Multiple programmable interrupts are avaialble. The FIFO flags are supported for interrupt driven or polled operation. Programmable Almost Full, Programmable Almost Empty, plus Full, Half Full, and Empty. The programmable flags can be set to any debth to allow software a programmable delay from event to empty or full. The interrupts can be very useful when sending or receiving messages larger than the FIFO size. In addition interrupts and status are available for packet completion, various error conditions etc.
The FIFO design supports loop-back and can be used for Built In Test [BIT]. Memory can be accessed with target or DMA accesses. The host side interface is optimized with independent DMA controllers for each port [8 total]

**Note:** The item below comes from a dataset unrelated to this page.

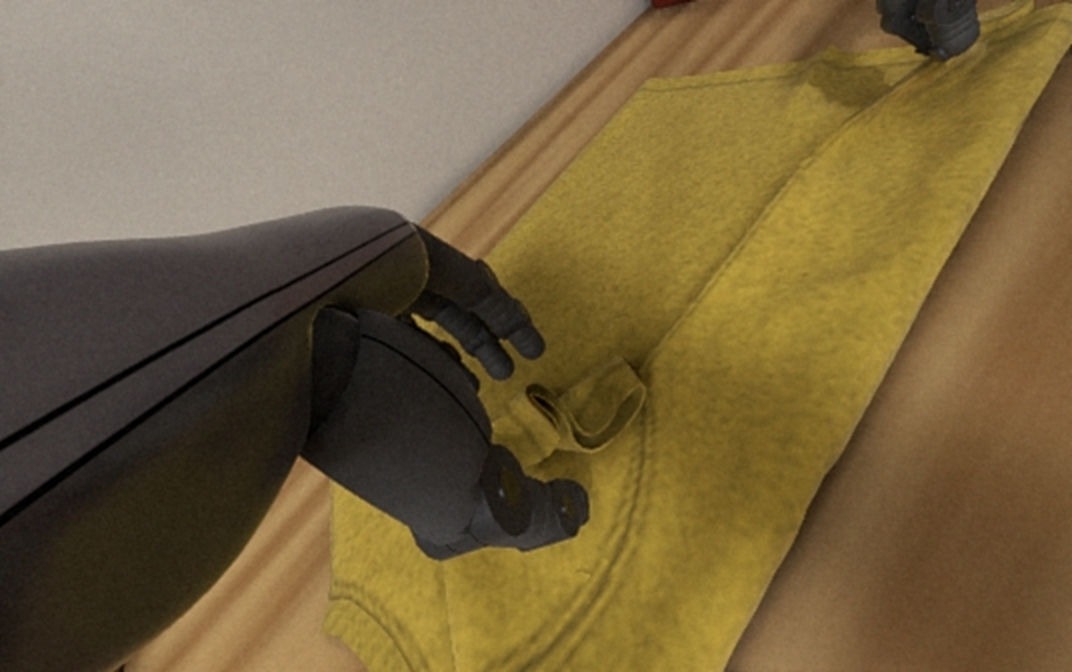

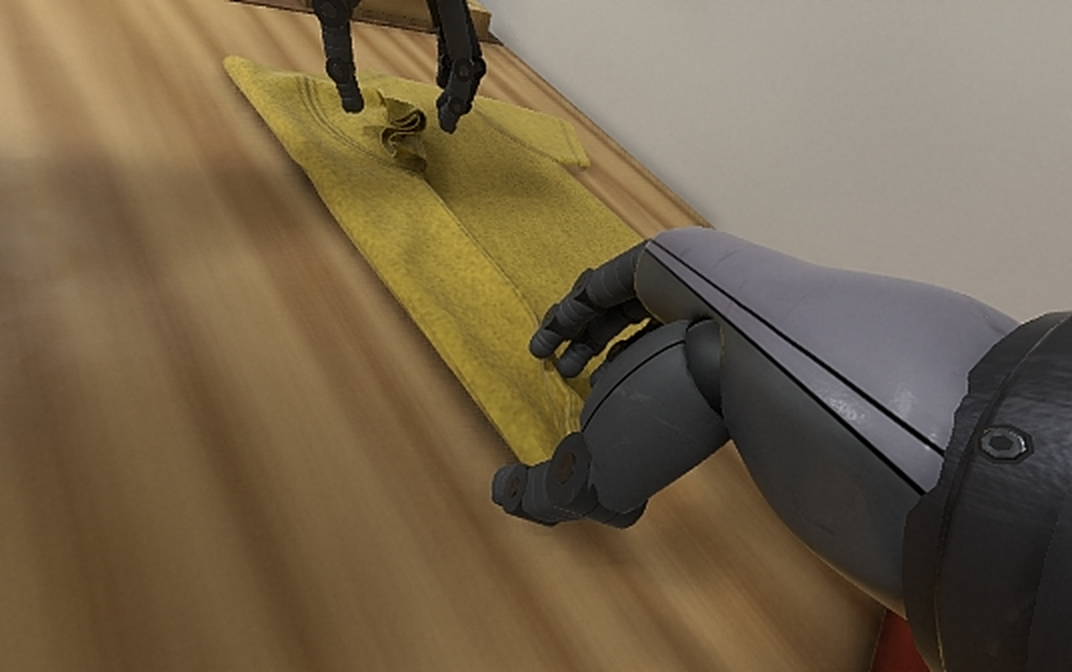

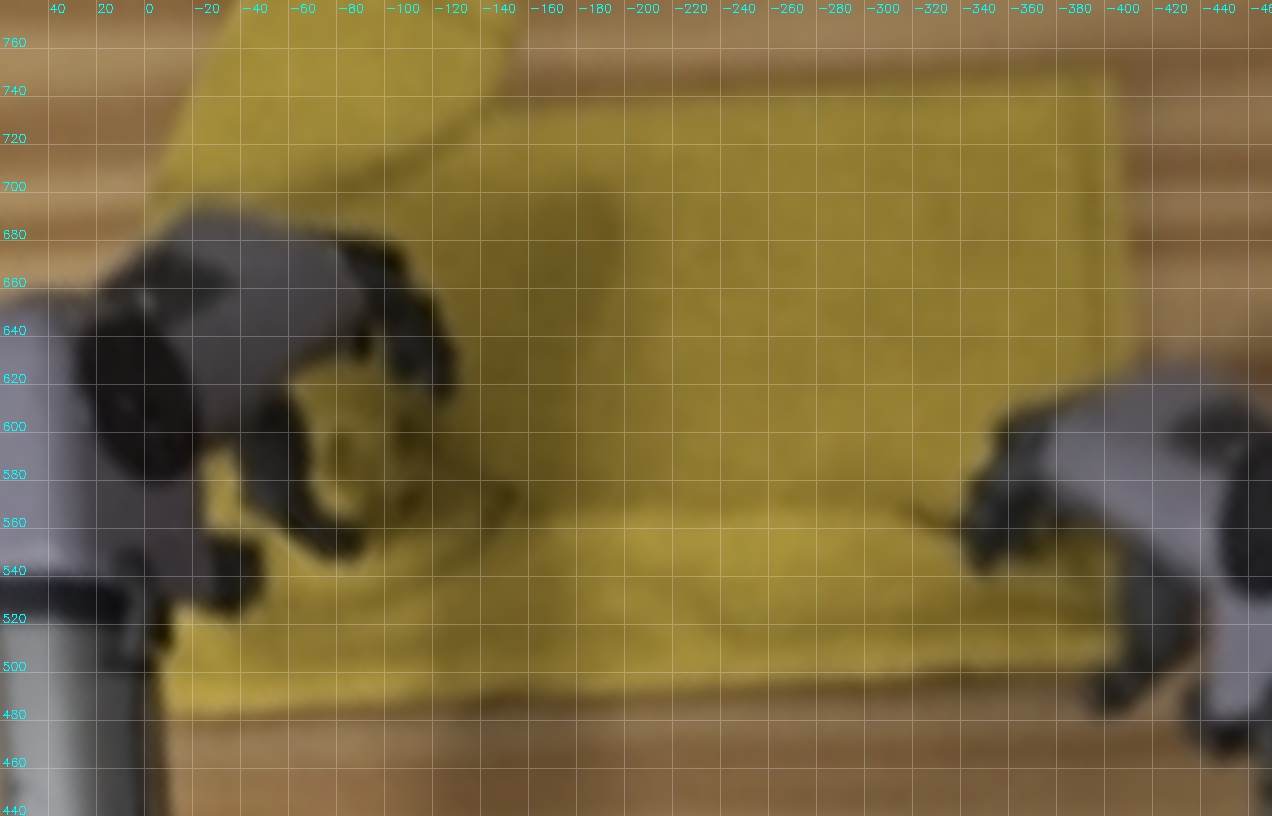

SpaceWire features automatic link testing when a node is brought on line - released for operation via software. The transmitter sends NULLs until NULLs are received and then sends FCTs until FCTs are received. The initial frequency is specified [ECSS-E-ST-50-12C] to be 10 MHz. Once the auto link test has passed, the hardware can switch to the programmed rate. A local oscillator is used to supply the 10 MHz reference clock for initialization. A programmable PLL is used to support operation once the link is established. The PLL is programmed via software and is referenced to the oscillator.
The SpaceWire protocol has flow control. The local memory on PCIe-SpaceWire will not overrun. The buffering issue may be upstream - if there is an unbuffered or under-buffered data source that will loose data if the link is throttled back the large storage capability will help. The larger FIFOs will provide more room to accumulate data if the system is not ready to allow PCIe-SpaceWire to DMA transfer immediately. The DMA transfers are higher bandwidth than the SpaceWire transfers allowing the system to catch-up once the DMA transfers restart. At 100 MHz and 80% data transfer the 8Mx32 FIFO will provide about 3.2 seconds of data storage per port. The host would have to ignore the PCIe-SpaceWire interrupt requests for longer than 3.2 seconds before throttling would occur. In most systems this is sufficient time to stay out of the throttled mode. To unload a full FIFO with DMA running it will take 8M/50M = .16mS => the unload to load multiplier is stongly in favor of the host side allowing the host to catch-up to the SpaceWire link once the delaying event has passed. The actual DMA time will be a bit higher due to system interaction to initialize etc. The actual transfer time is shown.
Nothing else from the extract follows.